Halswelle vainqueur du 400 m au bout de la polémique
Wyndham Halswelle pouvait raisonnablement afficher de solides prétentions à Londres, après avoir terminé deuxième des Jeux intermédiaires deux ans plus tôt. Mais bien peu de personnes avaient prévu la manière dont il a remporté sa seule médaille d’or devant son public.
Natif de Londres, Halswelle se présente pour la finale, le 23 juillet, bien affûté. Il s’est qualifié en réalisant le meilleur chrono, établissant ce qui était alors un record olympique de 48’’4 au deuxième tour, après l’avoir raté d’un cheveu en série. À l’époque, on ne court pas encore en couloirs aux Jeux, et c’est pourquoi une règle, mentionnée noir sur blanc dans le programme des épreuves du jour, fait l’objet d’une attention particulière.
« Tout concurrent bousculant, passant devant, ou bloquant volontairement un adversaire afin de gêner sa progression perdra son droit à être dans la compétition et ne pourra ni être classé ni recevoir un prix auquel il aurait pu sinon prétendre », peut-on lire et cela va contribuer largement à l’aura olympique d’Halswelle. La finale est remportée par l’Américain John Carpenter en 47’’8, devant Halswelle, mais l’un des juges, un certain Roscoe Badger, signale que Carpenter a empêché Halswelle de le dépasser. Les règles américaines l’autorisent, mais pas celles en vigueur en Grande-Bretagne.
La version de Badger, entérinée ce soir-là, est la suivante : « [William] Robbins… était en tête avec près d’un mètre d’avance sur Carpenter. Robbins et Carpenter étaient placés de telle manière qu’Halswelle a été obligé de faire l’extérieur tout au long du virage et lorsqu’ils sont entrés dans la dernière ligne droite, Halswelle a accéléré et il était en train de revenir. Mais plus on se rapprochait de l’arrivée et plus Carpenter s’est écarté de la corde en plaçant son épaule droite suffisamment devant M. Halswelle pour l’empêcher de passer.
Après une trentaine de mètres dans la ligne droite, Carpenter était à peu près à 50cm du bord extérieur de la piste. J’ai alors remonté immédiatement la piste en agitant les mains pour signaler aux juges de casser le fil d’arrivée. »
Après audition de toutes les parties, la course est annulée, à la grande consternation du camp américain. Une nouvelle course est programmée le 25 juillet, mais ni Taylor ni Robbins ne se présentent au départ, en signe de protestation par rapport à une décision ressentie comme injuste. Halswelle se met donc seul en piste, bouclant le tour de piste en 50 secondes et s’adjugeant ainsi la seule médaille d’or attribuée suite à un forfait dans l’histoire des Jeux.

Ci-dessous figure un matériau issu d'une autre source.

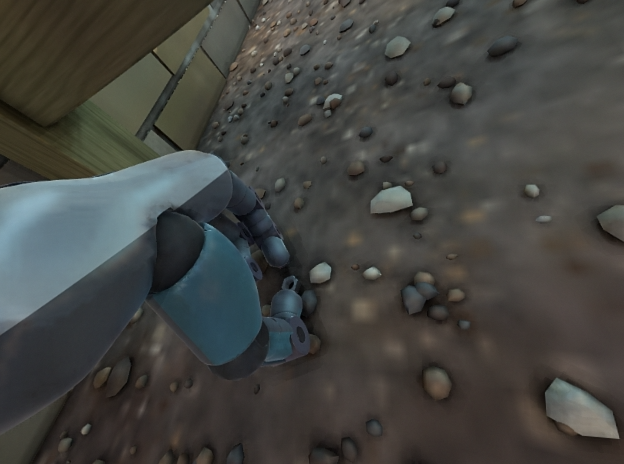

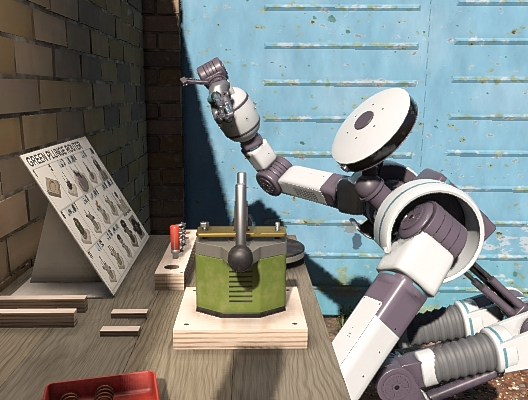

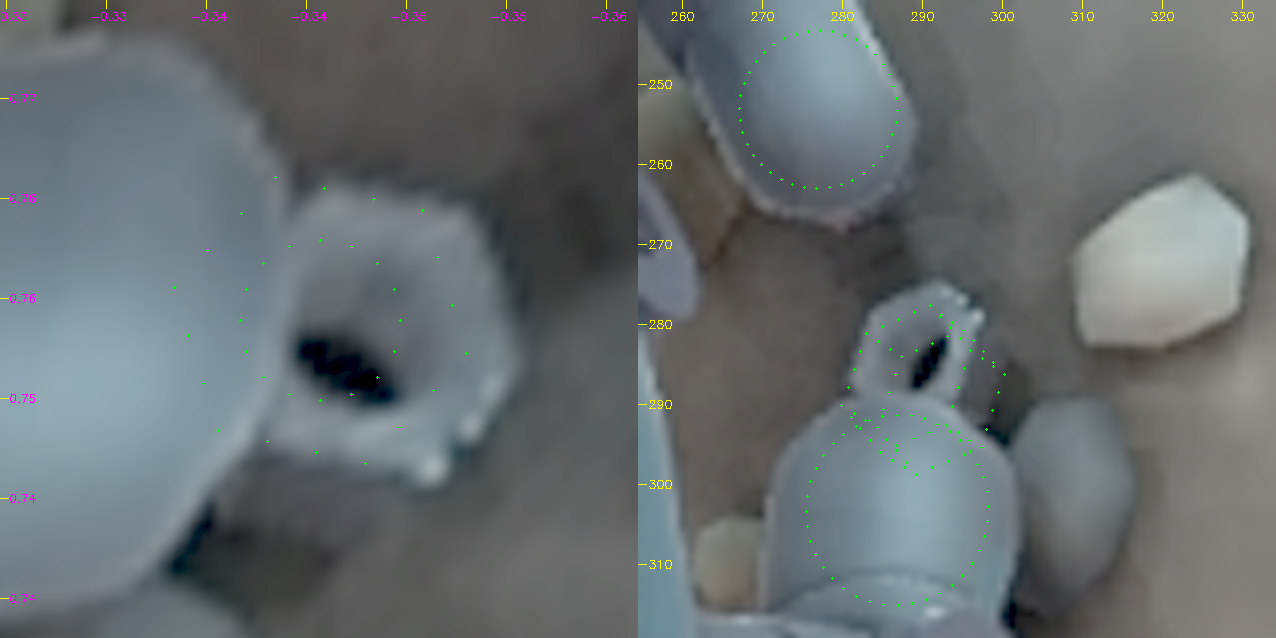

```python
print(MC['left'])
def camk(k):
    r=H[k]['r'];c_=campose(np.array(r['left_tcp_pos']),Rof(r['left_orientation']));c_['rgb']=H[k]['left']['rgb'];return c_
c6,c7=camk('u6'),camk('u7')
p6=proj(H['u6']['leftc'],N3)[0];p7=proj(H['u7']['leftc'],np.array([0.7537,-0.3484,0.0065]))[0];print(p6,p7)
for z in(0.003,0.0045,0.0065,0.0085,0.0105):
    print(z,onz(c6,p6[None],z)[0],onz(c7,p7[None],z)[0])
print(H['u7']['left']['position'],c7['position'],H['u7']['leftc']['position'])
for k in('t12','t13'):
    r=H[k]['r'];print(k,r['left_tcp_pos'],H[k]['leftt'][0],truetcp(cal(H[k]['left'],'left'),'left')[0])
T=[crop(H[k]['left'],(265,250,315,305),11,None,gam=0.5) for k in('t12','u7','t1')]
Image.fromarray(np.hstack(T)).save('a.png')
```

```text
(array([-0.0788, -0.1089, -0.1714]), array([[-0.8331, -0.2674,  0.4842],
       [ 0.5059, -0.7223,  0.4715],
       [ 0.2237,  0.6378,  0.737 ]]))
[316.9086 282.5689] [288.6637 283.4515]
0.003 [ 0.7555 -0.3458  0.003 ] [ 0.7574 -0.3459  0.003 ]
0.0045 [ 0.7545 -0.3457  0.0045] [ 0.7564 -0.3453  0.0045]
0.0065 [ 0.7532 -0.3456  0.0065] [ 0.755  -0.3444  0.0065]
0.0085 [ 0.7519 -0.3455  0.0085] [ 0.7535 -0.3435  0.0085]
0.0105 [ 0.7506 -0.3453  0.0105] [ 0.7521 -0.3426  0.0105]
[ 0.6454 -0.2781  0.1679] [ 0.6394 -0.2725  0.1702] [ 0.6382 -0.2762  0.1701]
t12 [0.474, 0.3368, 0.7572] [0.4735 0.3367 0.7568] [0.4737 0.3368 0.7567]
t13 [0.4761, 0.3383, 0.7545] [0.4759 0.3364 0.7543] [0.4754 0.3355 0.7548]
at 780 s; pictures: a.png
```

La conclusion ne satisfait cependant personne, y compris Halswelle dont on n’aura guère vu les possibilités en athlétisme. Militaire engagé dans la guerre des Boers, il avait été encouragé à pratiquer à l’athlétisme par ses supérieurs dès son retour en 1904. Sa carrière sportive prenant le dessus sur sa carrière militaire, au grand dam de ses officiers supérieurs, il prendra sa retraite un peu plus tard en 1908, après une unique et ultime sortie en Écosse. Il mourra en 1915, à 32 ans à peine, tué par une balle en France lors de la Première Guerre mondiale. Il a connu l’une des carrières les plus courtes en athlétisme et l’une des victoires olympiques les plus curieuses, mais elle lui a permis d’entrer dans l’histoire des Jeux lors de cette édition incontestablement unique.